The Energy Report: American Caribou

Published 09/07/2023, 09:40 AM

Please remember, Caribou is American too. Biden, in a desperate attempt to warm the bleeding hearts of his environmental extremist base, has decided to announce on the anniversary of the September 11th attacks on America that they could cancel oil and gas leases previously awarded in the Arctic National Wildlife Refuge (ANWR). Reuters reported that

“President Joe Biden, a Democrat, has pledged to protect the 19.6 million-acre (7.9 million-hectare) Arctic National Wildlife Refuge (ANWR) for polar bears and caribou. “As the climate crisis warms the Arctic more than twice as fast as the rest of the world, we have a responsibility to protect this treasured region for all ages,” he said in a statement. 

This move comes as gasoline prices for Americans are just shy of an all-time for this time of year. We saw in the Fed Minutes Fed districts are warning that

“Consumers may have exhausted their savings and are relying more on borrowing to support spending.” 

Part of the reason Americans are using their savings up and running up their credit cards is that the government has gone through a period of record spending, expanding debt, and skyrocketing energy prices that have cut into Americans’ wallets.

Now I know what you are thinking. As Americans are facing some of the most challenging economic times they have seen in decades, it might not be the best time to cancel drilling permits and screw over companies that made good faith investments based on the government’s word. Reneging on that could further lead to a greater lack of investment in American Energy production leading to even higher energy prices and even more pain for Americans struggling to survive. Well, we just must remember that we have to be fair for all, caribou and polar bears in ANWR are Americans too.

Of course, some might suggest that Biden’s trip to Alaska might be an attempt to distract attention from his disastrous Afghanistan pullout that experts said he tried to rush so he could make a big splash and announce the end of the US involvement in the Afghanistan war on the anniversary of September 11th. 

Some say it’s a distraction to misdirect attention from the heartbreaking testimony of the Gold Star families that had their children lose their lives in a pullout that from Biden’s own words, was a success. Forget the fact that his generals warned against the pullout plan, and he failed to alert our allies, it’s time to move on and protect the caribou and polar bears.

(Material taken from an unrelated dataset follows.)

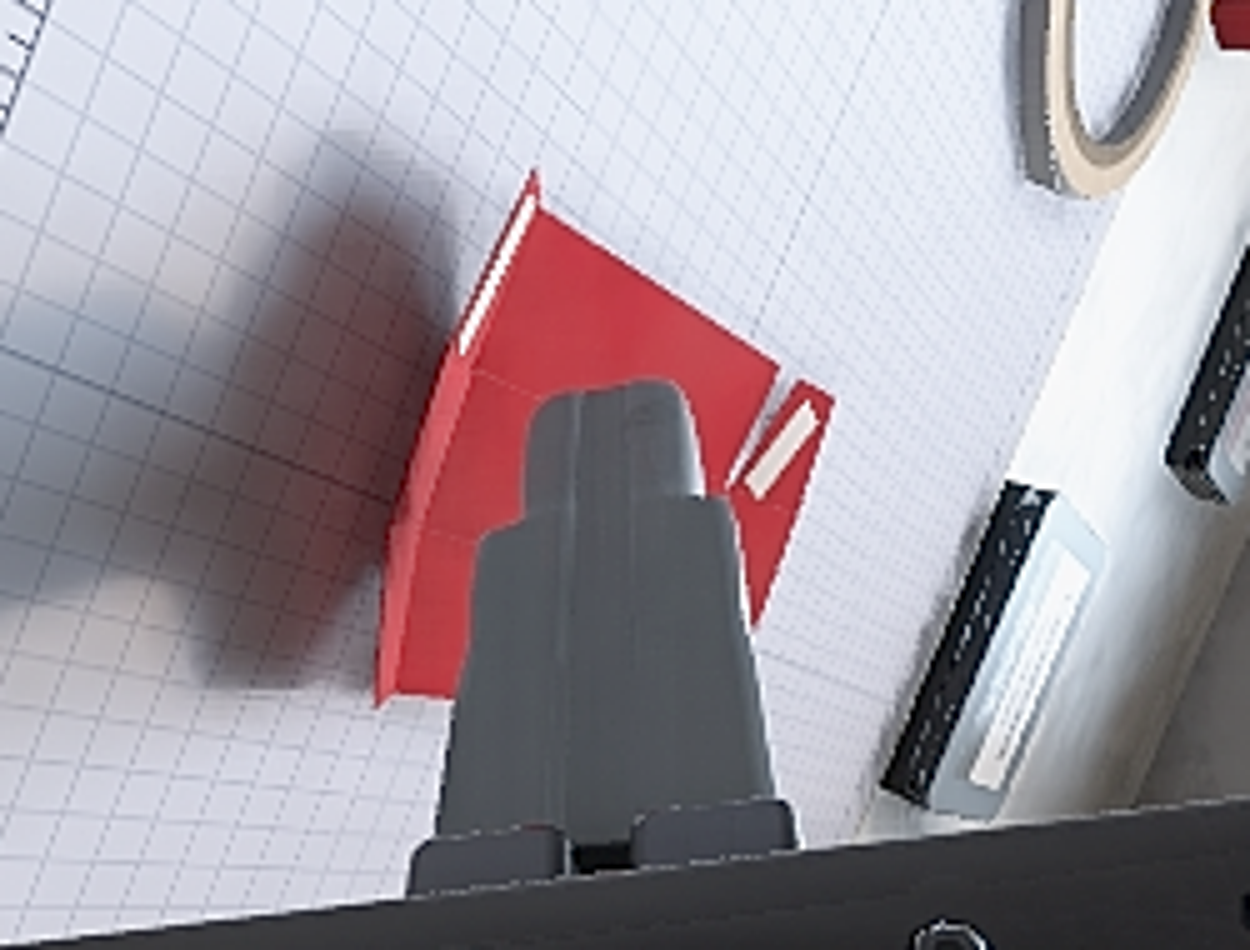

Caribou and polar bears’ lives matter too. Besides, remember it was Trump who approved those leases so it’s only natural that Biden should vindictively rescind it just like he residence approval for the Keystone XL pipeline that would be bringing us heavy oil to US refineries primed for making diesel that we are short of.

Of course, the caribou have found some comfort in the cold in the Arctic as their population exploded and they find warmth with the warm oil pipelines. But if you focus on that and not the fact that the Arctic might not freeze them to death if it warms up, the same might not be said for Americans who may have the hardest time paying for heating bills in a generation since prices are rising and based on Fed warnings are already buried in debt.

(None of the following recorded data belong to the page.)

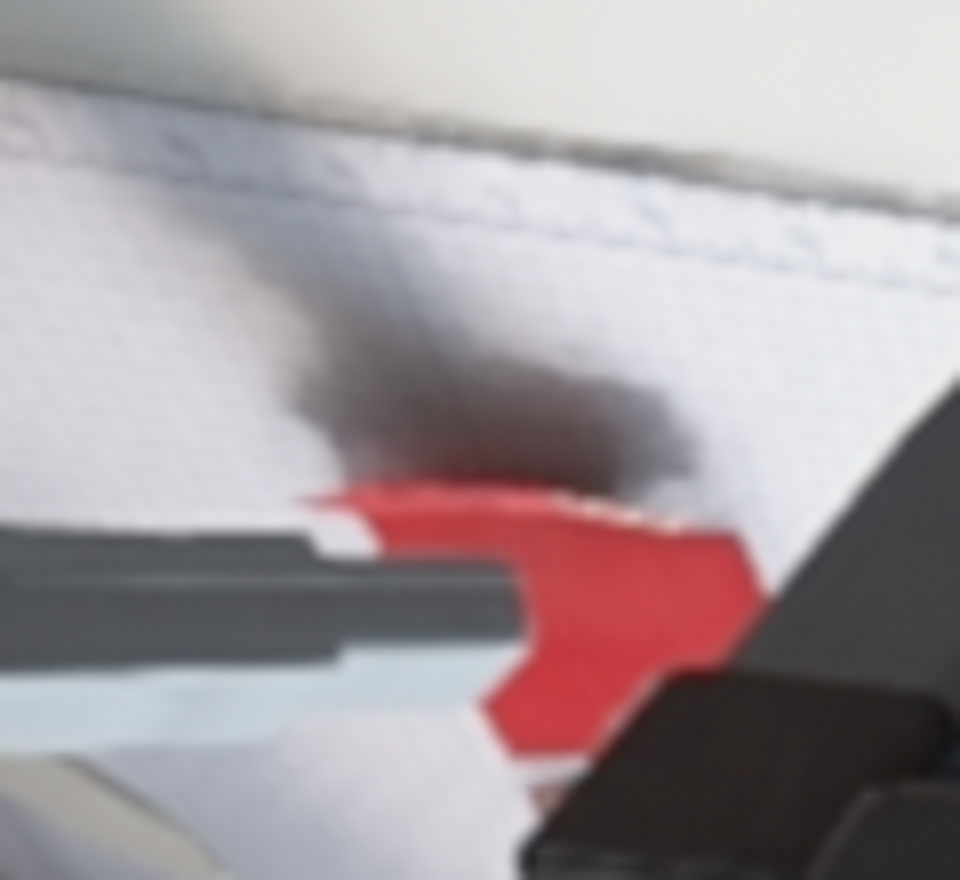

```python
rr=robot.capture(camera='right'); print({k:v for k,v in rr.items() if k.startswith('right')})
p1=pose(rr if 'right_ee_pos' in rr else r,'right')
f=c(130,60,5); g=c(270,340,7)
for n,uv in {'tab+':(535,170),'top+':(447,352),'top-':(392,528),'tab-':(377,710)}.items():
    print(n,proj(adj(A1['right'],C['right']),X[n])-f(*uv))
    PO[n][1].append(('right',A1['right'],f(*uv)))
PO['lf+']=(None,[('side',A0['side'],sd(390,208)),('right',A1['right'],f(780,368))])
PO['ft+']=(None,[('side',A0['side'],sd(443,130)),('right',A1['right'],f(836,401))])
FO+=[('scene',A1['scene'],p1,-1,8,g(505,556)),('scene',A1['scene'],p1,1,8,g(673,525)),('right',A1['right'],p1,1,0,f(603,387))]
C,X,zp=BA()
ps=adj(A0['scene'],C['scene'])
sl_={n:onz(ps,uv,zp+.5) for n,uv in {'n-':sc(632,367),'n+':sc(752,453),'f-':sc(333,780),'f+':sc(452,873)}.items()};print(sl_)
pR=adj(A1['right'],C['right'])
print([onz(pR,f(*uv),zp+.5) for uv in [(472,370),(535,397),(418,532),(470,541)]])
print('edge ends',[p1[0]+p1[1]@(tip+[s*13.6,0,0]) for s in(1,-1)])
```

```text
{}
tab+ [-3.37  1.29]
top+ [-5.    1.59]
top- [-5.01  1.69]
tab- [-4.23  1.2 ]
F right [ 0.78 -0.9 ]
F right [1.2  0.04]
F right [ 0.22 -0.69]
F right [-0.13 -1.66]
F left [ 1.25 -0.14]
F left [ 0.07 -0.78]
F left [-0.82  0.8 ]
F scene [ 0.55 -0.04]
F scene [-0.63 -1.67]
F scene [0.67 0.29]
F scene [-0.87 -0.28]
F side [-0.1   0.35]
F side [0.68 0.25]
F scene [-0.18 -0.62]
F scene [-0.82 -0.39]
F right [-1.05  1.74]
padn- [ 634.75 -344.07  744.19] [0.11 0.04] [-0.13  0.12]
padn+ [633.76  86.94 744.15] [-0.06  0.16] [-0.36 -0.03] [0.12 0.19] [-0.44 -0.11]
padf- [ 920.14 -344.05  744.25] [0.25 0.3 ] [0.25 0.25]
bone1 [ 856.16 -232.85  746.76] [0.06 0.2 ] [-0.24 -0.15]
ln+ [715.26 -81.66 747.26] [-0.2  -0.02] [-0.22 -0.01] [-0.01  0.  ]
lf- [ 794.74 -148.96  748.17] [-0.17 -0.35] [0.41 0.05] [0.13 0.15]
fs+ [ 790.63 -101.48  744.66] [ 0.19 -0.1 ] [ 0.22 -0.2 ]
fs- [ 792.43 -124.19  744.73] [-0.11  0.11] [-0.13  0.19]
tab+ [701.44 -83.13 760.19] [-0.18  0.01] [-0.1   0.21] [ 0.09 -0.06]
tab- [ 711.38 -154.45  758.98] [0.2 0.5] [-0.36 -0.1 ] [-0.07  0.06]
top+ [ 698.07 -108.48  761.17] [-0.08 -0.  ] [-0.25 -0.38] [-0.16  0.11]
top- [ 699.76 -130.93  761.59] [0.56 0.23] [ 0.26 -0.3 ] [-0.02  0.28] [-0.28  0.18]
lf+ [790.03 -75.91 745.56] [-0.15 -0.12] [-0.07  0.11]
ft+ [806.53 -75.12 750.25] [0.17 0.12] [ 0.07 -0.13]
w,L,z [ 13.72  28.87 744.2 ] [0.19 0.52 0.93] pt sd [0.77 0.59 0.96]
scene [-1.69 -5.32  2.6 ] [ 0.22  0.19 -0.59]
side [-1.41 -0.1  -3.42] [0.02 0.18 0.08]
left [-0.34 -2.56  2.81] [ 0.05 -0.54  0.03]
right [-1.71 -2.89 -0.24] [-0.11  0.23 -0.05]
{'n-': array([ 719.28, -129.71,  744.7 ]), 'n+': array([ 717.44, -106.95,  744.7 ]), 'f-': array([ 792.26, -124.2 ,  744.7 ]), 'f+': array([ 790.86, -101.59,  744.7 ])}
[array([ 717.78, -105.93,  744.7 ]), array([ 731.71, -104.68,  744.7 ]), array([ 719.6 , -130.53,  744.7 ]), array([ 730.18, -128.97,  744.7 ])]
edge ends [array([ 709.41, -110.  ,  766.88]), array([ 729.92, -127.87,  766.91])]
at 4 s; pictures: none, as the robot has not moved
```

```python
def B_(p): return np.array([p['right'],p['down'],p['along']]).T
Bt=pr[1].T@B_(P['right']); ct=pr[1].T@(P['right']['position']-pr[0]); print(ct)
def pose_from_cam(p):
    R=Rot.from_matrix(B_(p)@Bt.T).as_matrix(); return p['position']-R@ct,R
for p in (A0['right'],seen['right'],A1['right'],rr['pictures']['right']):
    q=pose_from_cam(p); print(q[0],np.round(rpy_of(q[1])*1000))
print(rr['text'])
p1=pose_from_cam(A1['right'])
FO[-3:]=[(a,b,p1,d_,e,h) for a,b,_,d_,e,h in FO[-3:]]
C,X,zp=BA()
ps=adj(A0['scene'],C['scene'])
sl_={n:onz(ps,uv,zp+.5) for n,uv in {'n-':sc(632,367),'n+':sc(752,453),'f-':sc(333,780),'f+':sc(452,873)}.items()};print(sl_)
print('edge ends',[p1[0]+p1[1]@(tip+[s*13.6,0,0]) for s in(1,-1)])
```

It also comes at a time when we are seeing massive oil inventory drops in the US. Last night the American Petroleum Institute (API) reported that the US crude supply tanked by 5.521 million barrels last week. That puts US oil inventories if confirmed by the Energy Information Administration (EIA), to have fallen by almost 40 million barrels since mid-July.

We also saw a big 5.1 million barrels drop in gasoline supply as the rack was filled to meet strong Labor Day holiday demand. We also saw a slight 310,000-barrel increase in distillates as refiners face an upward battle to get supplies of diesel sufficient going into winter.

This comes as Bloomberg News Reports that, “There’s No Plan B’: Oil Chiefs Sound Alarm (NASDAQ:ALRM) on Refining Woes”. Bloomberg writes that,

“A lack of spare crude-processing capacity due to under-investment, and shutdowns happening more frequently with refiners ramping up on better margins and deferring planned work were common themes at the APPEC by S&P Global Insights conference in Singapore this week. That’s left fuels like diesel and gasoline vulnerable to sudden swings when there are unplanned outages.”

Bloomberg quotes many reasons to worry such as, “it’s becoming more expensive to fund normal refining projects, Alex Grant, senior vice president for crude, products and liquids at Equinor SA, said in an interview. Existing refineries will operate at the highest rates they can, with refining margins staying high, he said.

The refining system is “crying out” for fresh investment with oil demand still growing, especially in Asia, said Sri Paravaikkarasu, director of market analysis at Phillips 66 (NYSE:PSX). Refiners need to cater to it, while also accounting for the green energy transition, she added.

Oil prices are finally in overbought territory so we may see some opportunities to buy breaks so be ready. The gasoline crack spread may have bottomed assuming the EIA shows us a draw.

Natural gas should give us a bullish surprise.